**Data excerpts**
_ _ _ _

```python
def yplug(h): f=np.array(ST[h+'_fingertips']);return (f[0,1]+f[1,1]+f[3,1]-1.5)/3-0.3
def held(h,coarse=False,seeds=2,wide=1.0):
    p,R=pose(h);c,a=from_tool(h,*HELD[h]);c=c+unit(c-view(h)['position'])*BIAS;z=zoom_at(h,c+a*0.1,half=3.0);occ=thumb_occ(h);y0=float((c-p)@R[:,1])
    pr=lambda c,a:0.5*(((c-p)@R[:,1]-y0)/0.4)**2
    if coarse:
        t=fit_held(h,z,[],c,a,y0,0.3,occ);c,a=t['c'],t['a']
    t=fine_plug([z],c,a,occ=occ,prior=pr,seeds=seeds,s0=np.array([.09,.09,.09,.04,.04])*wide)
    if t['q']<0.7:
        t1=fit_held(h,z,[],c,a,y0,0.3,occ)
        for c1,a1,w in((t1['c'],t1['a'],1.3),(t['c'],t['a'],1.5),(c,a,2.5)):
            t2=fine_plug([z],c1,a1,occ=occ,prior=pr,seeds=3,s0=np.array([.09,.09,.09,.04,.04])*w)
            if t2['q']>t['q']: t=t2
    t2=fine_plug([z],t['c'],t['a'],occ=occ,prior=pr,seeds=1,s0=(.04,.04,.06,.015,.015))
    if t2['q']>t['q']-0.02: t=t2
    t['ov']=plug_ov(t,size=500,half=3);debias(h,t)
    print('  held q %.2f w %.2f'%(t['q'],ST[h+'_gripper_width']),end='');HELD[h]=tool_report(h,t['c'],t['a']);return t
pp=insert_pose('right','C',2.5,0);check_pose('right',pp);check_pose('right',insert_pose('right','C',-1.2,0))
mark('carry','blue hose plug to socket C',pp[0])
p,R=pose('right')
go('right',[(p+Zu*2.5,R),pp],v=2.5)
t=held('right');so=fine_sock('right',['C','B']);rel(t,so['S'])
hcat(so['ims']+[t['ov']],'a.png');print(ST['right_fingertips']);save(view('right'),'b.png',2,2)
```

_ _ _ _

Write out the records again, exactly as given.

```python
def yplug(h): f=np.array(ST[h+'_fingertips']);return (f[0,1]+f[1,1]+f[3,1]-1.5)/3-0.3
def held(h,coarse=False,seeds=2,wide=1.0):
    p,R=pose(h);c,a=from_tool(h,*HELD[h]);c=c+unit(c-view(h)['position'])*BIAS;z=zoom_at(h,c+a*0.1,half=3.0);occ=thumb_occ(h);y0=float((c-p)@R[:,1])
    pr=lambda c,a:0.5*(((c-p)@R[:,1]-y0)/0.4)**2
    if coarse:
        t=fit_held(h,z,[],c,a,y0,0.3,occ);c,a=t['c'],t['a']
    t=fine_plug([z],c,a,occ=occ,prior=pr,seeds=seeds,s0=np.array([.09,.09,.09,.04,.04])*wide)
    if t['q']<0.7:
        t1=fit_held(h,z,[],c,a,y0,0.3,occ)
        for c1,a1,w in((t1['c'],t1['a'],1.3),(t['c'],t['a'],1.5),(c,a,2.5)):
            t2=fine_plug([z],c1,a1,occ=occ,prior=pr,seeds=3,s0=np.array([.09,.09,.09,.04,.04])*w)
            if t2['q']>t['q']: t=t2
    t2=fine_plug([z],t['c'],t['a'],occ=occ,prior=pr,seeds=1,s0=(.04,.04,.06,.015,.015))
    if t2['q']>t['q']-0.02: t=t2
    t['ov']=plug_ov(t,size=500,half=3);debias(h,t)
    print('  held q %.2f w %.2f'%(t['q'],ST[h+'_gripper_width']),end='');HELD[h]=tool_report(h,t['c'],t['a']);return t
pp=insert_pose('right','C',2.5,0);check_pose('right',pp);check_pose('right',insert_pose('right','C',-1.2,0))
mark('carry','blue hose plug to socket C',pp[0])
p,R=pose('right')
go('right',[(p+Zu*2.5,R),pp],v=2.5)
t=held('right');so=fine_sock('right',['C','B']);rel(t,so['S'])
hcat(so['ims']+[t['ov']],'a.png');print(ST['right_fingertips']);save(view('right'),'b.png',2,2)
```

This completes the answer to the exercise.